The Legacy of the Civil War

The Civil War was the bitterest war in American history by almost any definition. It has been called the “brothers' war,” the war between the states, or the “War of Northern Aggression.” Strong feelings about the background, causes, fighting, and meaning of the Civil War continue to this day. For a long time, the number of deaths on both sides in the Civil War was estimated at slightly over 600,000, with another 400,000 suffering grievous wounds. Recently that estimate has been revised upward to 750,000, a figure upon which many preeminent historians now agree. In addition, millions of dollars worth of property were destroyed, families were disrupted, fortunes were made and lost, and the country that emerged from the war in 1865 was very different from the country that had existed in 1860. Myths about the causes conduct and results of the war also persist into modern times. It is often difficult to separate the mythological from the factual history of the war, about which much is still being written.

In the immediate aftermath of the war its most serious consequence was undoubtedly the rage that swept across the South, manifesting itself in bitterness and hatred of all things associated with the Union—or the North. “Yankee” was a pejorative term, and “damn Yankee” was one of the milder epithets applied to anyone who came from the far side of the Mason-Dixon line. (One of my former students who married a Southerner said that she had lived in the South for twenty years before she knew “damn Yankee” was two words.) Not only had the South seen a huge portion of its young male population destroyed, along with homesteads, farms, factories and railroads, but after all the sacrifice and suffering that Southerners felt they had to endure, they were back in that hated Union. Furthermore the institution—slavery—which had an indisputable role in secession and thus in the causes of the Civil War itself was as a result of the Thirteenth Amendment decreed to be gone forever, though not without a fight. It would take more than a century for the legacy of slavery to be reduced in any significant way

Abraham Lincoln, considered by many to be America's greatest president, was viewed in the South past as an enemy at best, and at worst as a “bloodthirsty tyrant.” One Virginia woman expressed feelings very common at the end of the Civil War when she wrote in her diary: “I stood in the street in Richmond and watched the Yankees raise the flag over the capitol with tears running down my face, because I could remember a time when I loved that flag, and now I hate the very sight of it!” As Southerners viewed the history of the prewar years, secession and the war itself, they began the process of writing their own history of those terrible events, and came to adopt what is called the “Lost Cause,” the idea that in the end the South had been right in its desire to govern itself and its “peculiar institution” of slavery. The idea—or, as some term it, the “myth”—of the Lost Cause is still present.
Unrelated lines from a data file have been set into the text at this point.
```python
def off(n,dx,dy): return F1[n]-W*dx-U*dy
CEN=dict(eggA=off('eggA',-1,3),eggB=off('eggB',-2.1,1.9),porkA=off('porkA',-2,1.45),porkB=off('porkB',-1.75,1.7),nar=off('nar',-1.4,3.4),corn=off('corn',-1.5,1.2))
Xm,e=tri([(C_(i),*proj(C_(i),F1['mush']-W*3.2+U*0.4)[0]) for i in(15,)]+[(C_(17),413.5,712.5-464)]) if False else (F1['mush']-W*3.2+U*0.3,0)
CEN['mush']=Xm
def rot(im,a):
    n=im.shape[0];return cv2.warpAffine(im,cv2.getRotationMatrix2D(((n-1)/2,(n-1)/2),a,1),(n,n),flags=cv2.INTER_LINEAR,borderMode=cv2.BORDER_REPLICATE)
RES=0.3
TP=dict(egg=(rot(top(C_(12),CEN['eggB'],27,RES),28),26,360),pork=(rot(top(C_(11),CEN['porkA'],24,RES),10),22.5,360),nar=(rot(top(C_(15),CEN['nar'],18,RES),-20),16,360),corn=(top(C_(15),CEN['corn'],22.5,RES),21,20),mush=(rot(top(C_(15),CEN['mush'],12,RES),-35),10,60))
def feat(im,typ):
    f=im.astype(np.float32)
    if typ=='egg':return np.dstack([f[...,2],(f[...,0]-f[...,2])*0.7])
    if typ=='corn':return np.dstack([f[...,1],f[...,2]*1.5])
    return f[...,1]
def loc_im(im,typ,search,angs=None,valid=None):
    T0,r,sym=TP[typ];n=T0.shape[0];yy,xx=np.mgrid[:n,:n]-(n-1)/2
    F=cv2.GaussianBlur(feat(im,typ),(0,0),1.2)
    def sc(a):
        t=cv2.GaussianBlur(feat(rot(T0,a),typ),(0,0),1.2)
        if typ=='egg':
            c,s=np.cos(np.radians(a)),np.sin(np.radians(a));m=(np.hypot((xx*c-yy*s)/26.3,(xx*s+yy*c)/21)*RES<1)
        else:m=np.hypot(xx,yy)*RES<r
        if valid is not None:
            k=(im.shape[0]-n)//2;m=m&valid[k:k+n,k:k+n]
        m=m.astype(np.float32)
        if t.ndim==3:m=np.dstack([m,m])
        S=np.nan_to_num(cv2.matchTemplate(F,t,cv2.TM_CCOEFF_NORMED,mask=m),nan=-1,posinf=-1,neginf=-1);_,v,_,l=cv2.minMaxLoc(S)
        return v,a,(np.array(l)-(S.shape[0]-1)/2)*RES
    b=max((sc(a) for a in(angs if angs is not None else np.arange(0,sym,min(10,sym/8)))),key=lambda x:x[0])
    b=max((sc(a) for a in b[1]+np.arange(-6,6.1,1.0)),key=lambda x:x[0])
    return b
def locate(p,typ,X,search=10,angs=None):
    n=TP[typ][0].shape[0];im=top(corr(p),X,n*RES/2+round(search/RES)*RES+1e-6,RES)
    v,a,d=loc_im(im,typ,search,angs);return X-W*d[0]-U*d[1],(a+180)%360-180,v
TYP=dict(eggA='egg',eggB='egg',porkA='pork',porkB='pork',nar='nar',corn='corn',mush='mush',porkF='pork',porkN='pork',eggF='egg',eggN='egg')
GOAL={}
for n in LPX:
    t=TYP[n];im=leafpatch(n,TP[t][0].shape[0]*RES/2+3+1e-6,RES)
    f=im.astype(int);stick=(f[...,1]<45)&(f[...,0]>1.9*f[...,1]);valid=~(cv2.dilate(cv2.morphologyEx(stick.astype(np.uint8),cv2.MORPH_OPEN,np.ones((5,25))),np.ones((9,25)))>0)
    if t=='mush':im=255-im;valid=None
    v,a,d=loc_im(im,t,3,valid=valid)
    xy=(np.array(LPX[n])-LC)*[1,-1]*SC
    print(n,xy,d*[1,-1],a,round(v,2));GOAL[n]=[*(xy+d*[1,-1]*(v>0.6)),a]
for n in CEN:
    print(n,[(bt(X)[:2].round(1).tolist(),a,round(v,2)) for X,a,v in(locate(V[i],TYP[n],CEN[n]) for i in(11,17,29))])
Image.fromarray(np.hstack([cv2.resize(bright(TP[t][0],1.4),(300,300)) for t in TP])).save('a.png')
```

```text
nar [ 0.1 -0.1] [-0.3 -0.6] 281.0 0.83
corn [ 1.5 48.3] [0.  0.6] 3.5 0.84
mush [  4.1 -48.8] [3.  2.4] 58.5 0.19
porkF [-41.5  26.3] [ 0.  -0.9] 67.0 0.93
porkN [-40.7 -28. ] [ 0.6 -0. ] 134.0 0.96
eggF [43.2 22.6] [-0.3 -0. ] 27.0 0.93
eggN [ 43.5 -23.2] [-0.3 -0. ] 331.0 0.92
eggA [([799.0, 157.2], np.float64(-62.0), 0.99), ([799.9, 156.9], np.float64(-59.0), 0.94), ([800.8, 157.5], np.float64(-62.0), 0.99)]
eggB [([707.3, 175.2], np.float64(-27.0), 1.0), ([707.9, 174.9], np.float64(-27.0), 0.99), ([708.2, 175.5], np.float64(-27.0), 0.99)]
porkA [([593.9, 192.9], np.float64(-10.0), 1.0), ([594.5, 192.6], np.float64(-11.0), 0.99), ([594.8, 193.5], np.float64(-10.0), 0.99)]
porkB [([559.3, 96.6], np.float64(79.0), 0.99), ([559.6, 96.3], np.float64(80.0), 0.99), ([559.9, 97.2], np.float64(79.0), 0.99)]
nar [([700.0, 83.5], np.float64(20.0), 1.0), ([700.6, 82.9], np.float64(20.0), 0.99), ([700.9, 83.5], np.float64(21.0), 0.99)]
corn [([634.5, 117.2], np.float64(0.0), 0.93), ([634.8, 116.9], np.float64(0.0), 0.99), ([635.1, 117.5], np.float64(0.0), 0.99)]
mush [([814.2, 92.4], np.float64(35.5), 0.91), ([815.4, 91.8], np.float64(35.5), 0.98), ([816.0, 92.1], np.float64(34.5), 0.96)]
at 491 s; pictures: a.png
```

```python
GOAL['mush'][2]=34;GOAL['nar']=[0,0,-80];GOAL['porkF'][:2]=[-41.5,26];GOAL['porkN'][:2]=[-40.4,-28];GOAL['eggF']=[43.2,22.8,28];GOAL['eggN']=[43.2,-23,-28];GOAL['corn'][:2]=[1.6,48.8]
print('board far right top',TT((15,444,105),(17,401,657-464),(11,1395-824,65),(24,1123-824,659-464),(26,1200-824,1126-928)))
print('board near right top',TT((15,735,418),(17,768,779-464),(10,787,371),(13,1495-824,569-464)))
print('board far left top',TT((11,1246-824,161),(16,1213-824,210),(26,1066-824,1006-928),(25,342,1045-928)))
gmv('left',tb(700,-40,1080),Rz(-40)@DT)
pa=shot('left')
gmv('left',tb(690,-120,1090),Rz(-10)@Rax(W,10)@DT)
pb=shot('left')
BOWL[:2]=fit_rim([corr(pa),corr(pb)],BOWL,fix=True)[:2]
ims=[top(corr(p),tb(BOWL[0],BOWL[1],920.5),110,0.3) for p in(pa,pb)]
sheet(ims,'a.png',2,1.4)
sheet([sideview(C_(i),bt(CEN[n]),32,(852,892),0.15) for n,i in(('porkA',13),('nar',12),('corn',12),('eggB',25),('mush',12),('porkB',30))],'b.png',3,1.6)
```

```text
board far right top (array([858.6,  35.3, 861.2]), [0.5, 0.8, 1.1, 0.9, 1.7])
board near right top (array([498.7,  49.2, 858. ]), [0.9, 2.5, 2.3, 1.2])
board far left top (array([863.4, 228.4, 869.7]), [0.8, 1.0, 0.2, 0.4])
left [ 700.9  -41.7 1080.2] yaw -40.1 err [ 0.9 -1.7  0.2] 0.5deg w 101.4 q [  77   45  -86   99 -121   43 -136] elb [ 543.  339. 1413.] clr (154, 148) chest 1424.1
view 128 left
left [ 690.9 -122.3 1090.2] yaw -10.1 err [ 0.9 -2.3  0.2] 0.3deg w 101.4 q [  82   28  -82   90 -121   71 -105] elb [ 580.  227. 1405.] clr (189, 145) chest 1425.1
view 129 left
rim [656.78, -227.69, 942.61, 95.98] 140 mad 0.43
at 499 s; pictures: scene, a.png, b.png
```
Reconstruction, the process of rebuilding the South, would have been difficult under the best of circumstances and with the best of leadership. But Abraham Lincoln, whose attitude toward the South was encapsulated in his Second Inaugural Address—“with charity for all and malice toward none”—was dead. And Andrew Johnson, nominally a Southerner, was far from the best man for the job. The Republican radicals in the United States Congress, who dominated the government, including President Johnson, and whose intentions may have been heartfelt, nevertheless dictated strict terms under which the South could rejoin the union, terms that were virtually impossible for the South to swallow without choking on them. Reconstruction was, in the words of one historian, a “states' righter's nightmare.”

Perhaps the greatest irony of reconstruction is that it had to occur at all in legal sense. For four years a bloody war had been conducted to prove the point that a state could not unilaterally leave the union. For the four years after the war was over, United States Congress dictated terms under which the states would be admitted back into the Union.

Naturally the rage and frustration felt by many Southerners needed a target or outlet, and unsurprisingly, that target was the Freedmen and women, the former slaves who now walked unfettered in the streets of Charleston, Atlanta, Mobile and New Orleans. Their very presence as free men and women further aggravated feelings of Southerners like salt in a wound, and their wrath was often bloody and violent.

What is called the Reconstruction period lasted about a dozen years, but its effects went on for decades, and indeed the legacy of the Civil War and its aftermath, Reconstruction, remain with us to this day.

The results of the Civil War included the 13th, 14th and 15th Amendments that ended slavery, created national citizenship for the first time, amplified the meaning of the Bill of Rights, and attempted to provide access to the democratic process for all adult male Americans. They were, in the short term, only partially successful at best.